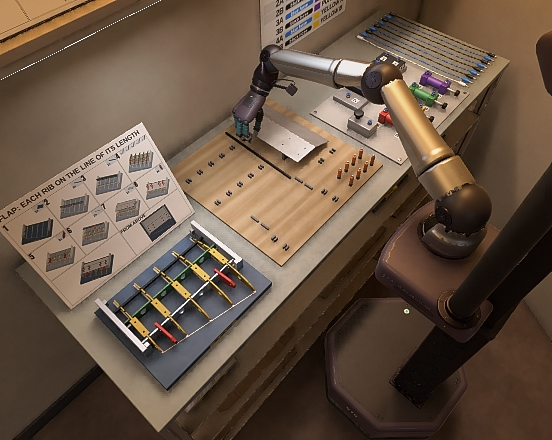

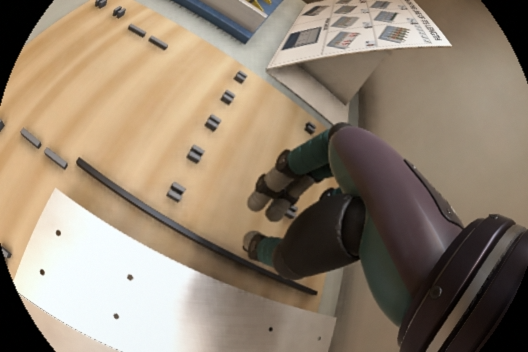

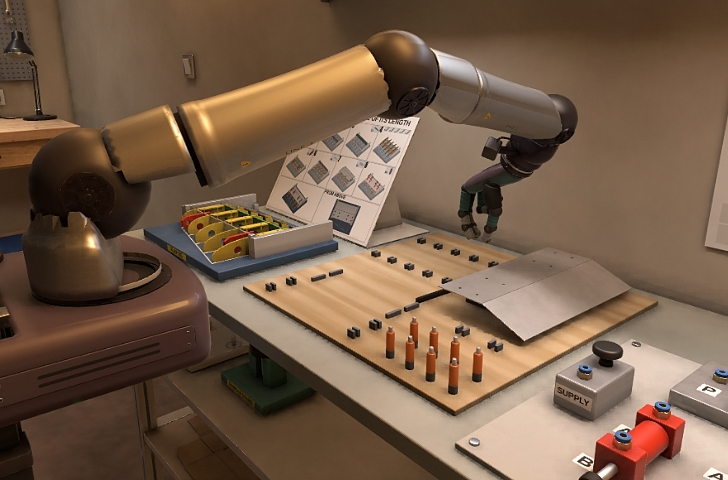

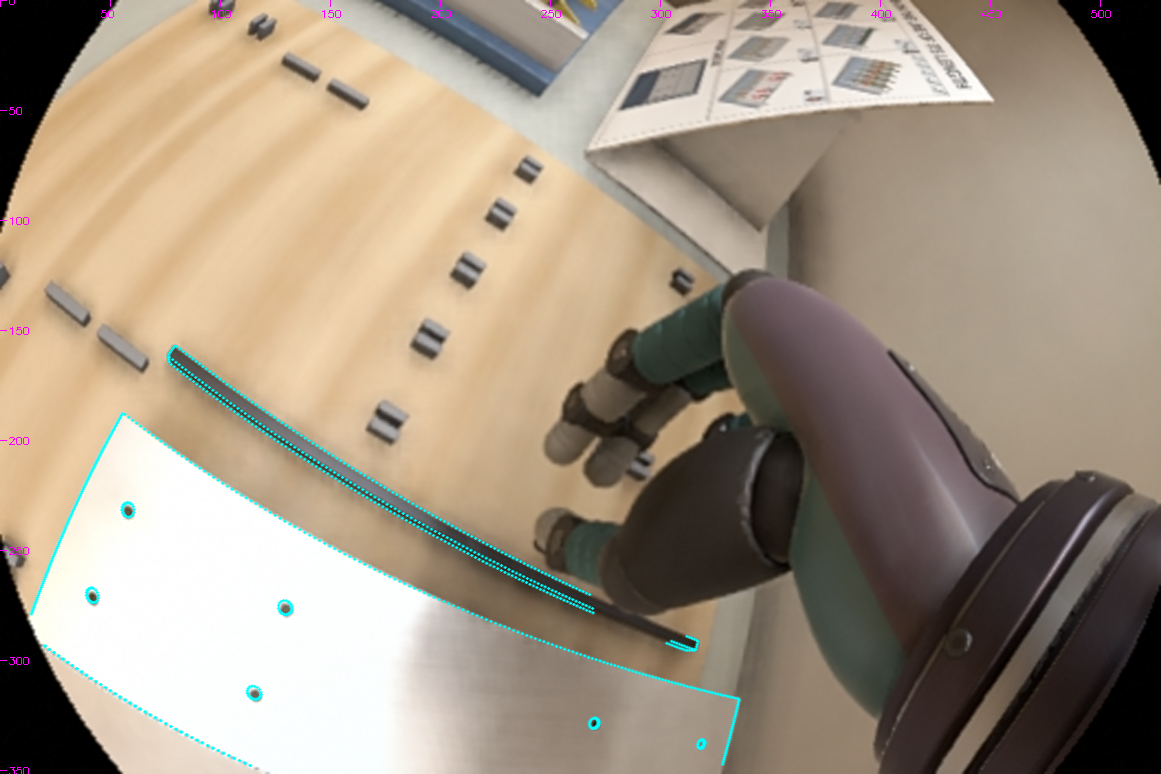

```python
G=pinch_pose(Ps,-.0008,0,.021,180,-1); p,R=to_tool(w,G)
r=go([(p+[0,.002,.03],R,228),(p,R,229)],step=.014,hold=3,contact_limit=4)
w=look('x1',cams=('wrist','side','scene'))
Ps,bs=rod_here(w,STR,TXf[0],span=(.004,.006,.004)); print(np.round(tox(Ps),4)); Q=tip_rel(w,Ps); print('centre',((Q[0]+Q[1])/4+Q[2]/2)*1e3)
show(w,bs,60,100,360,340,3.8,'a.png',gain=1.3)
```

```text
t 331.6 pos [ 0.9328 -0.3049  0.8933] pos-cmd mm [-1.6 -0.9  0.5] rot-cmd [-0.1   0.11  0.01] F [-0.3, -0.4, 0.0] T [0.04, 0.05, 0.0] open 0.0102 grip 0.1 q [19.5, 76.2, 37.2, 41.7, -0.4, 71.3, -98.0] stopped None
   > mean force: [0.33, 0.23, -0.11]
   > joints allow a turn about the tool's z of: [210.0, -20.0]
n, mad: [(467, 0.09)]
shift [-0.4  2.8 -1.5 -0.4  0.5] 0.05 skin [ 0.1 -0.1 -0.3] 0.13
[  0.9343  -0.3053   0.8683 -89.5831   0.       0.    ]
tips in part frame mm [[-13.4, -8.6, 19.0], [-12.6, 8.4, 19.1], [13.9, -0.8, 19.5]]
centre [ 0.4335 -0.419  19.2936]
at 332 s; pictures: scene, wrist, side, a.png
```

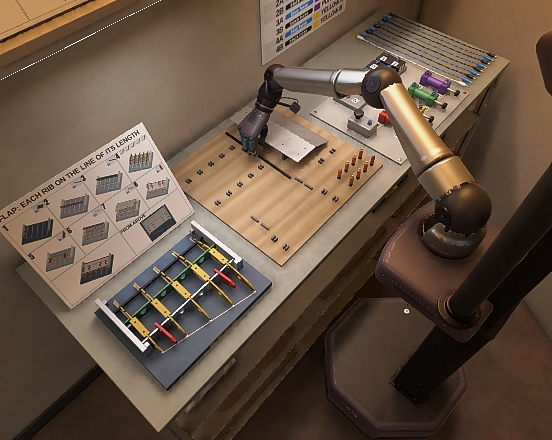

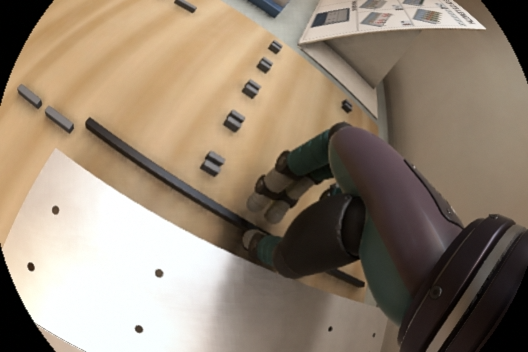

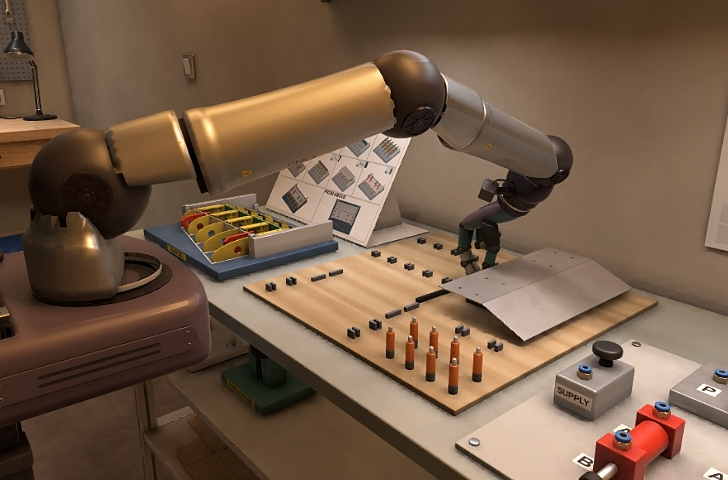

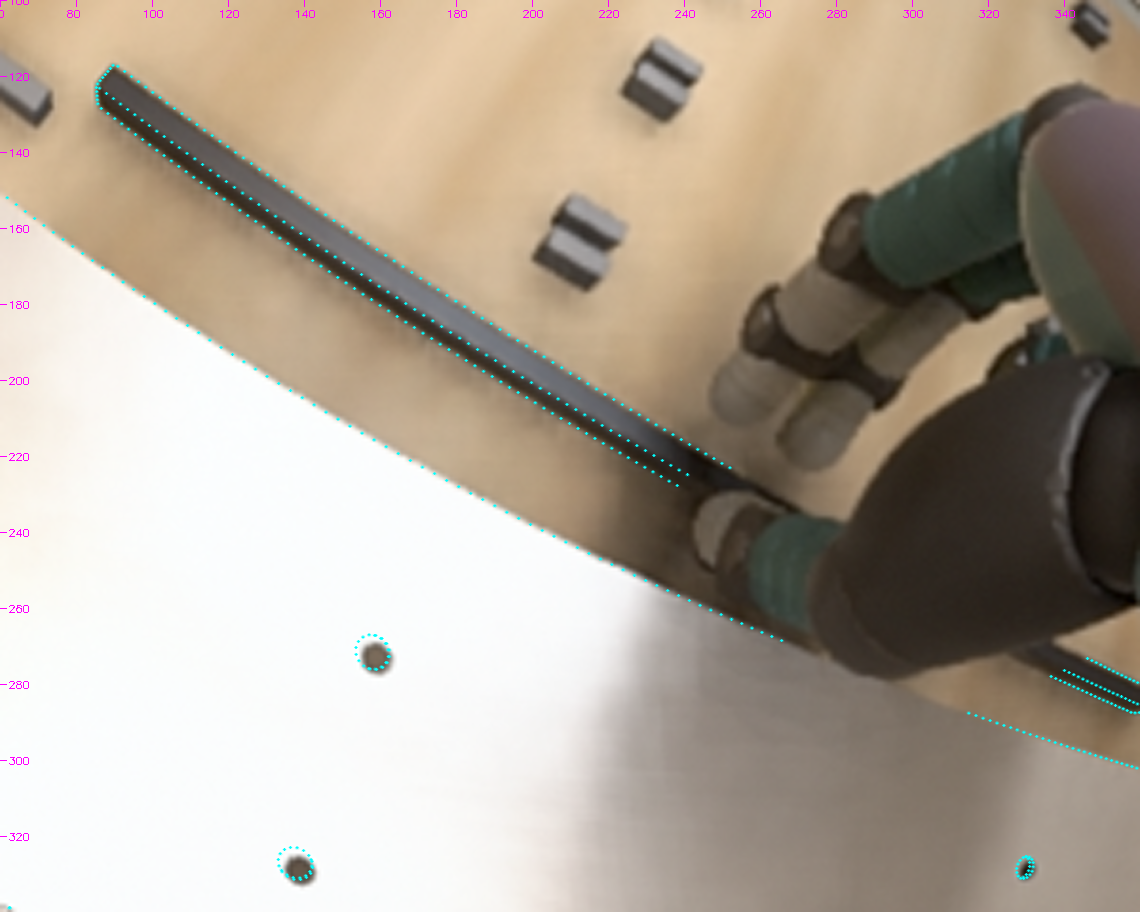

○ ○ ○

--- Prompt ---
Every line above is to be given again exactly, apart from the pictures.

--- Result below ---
```python
G=pinch_pose(Ps,-.0008,0,.021,180,-1); p,R=to_tool(w,G)
r=go([(p+[0,.002,.03],R,228),(p,R,229)],step=.014,hold=3,contact_limit=4)
w=look('x1',cams=('wrist','side','scene'))
Ps,bs=rod_here(w,STR,TXf[0],span=(.004,.006,.004)); print(np.round(tox(Ps),4)); Q=tip_rel(w,Ps); print('centre',((Q[0]+Q[1])/4+Q[2]/2)*1e3)
show(w,bs,60,100,360,340,3.8,'a.png',gain=1.3)
```

```text
t 331.6 pos [ 0.9328 -0.3049  0.8933] pos-cmd mm [-1.6 -0.9  0.5] rot-cmd [-0.1   0.11  0.01] F [-0.3, -0.4, 0.0] T [0.04, 0.05, 0.0] open 0.0102 grip 0.1 q [19.5, 76.2, 37.2, 41.7, -0.4, 71.3, -98.0] stopped None
   > mean force: [0.33, 0.23, -0.11]
   > joints allow a turn about the tool's z of: [210.0, -20.0]
n, mad: [(467, 0.09)]
shift [-0.4  2.8 -1.5 -0.4  0.5] 0.05 skin [ 0.1 -0.1 -0.3] 0.13
[  0.9343  -0.3053   0.8683 -89.5831   0.       0.    ]
tips in part frame mm [[-13.4, -8.6, 19.0], [-12.6, 8.4, 19.1], [13.9, -0.8, 19.5]]
centre [ 0.4335 -0.419  19.2936]
at 332 s; pictures: scene, wrist, side, a.png
```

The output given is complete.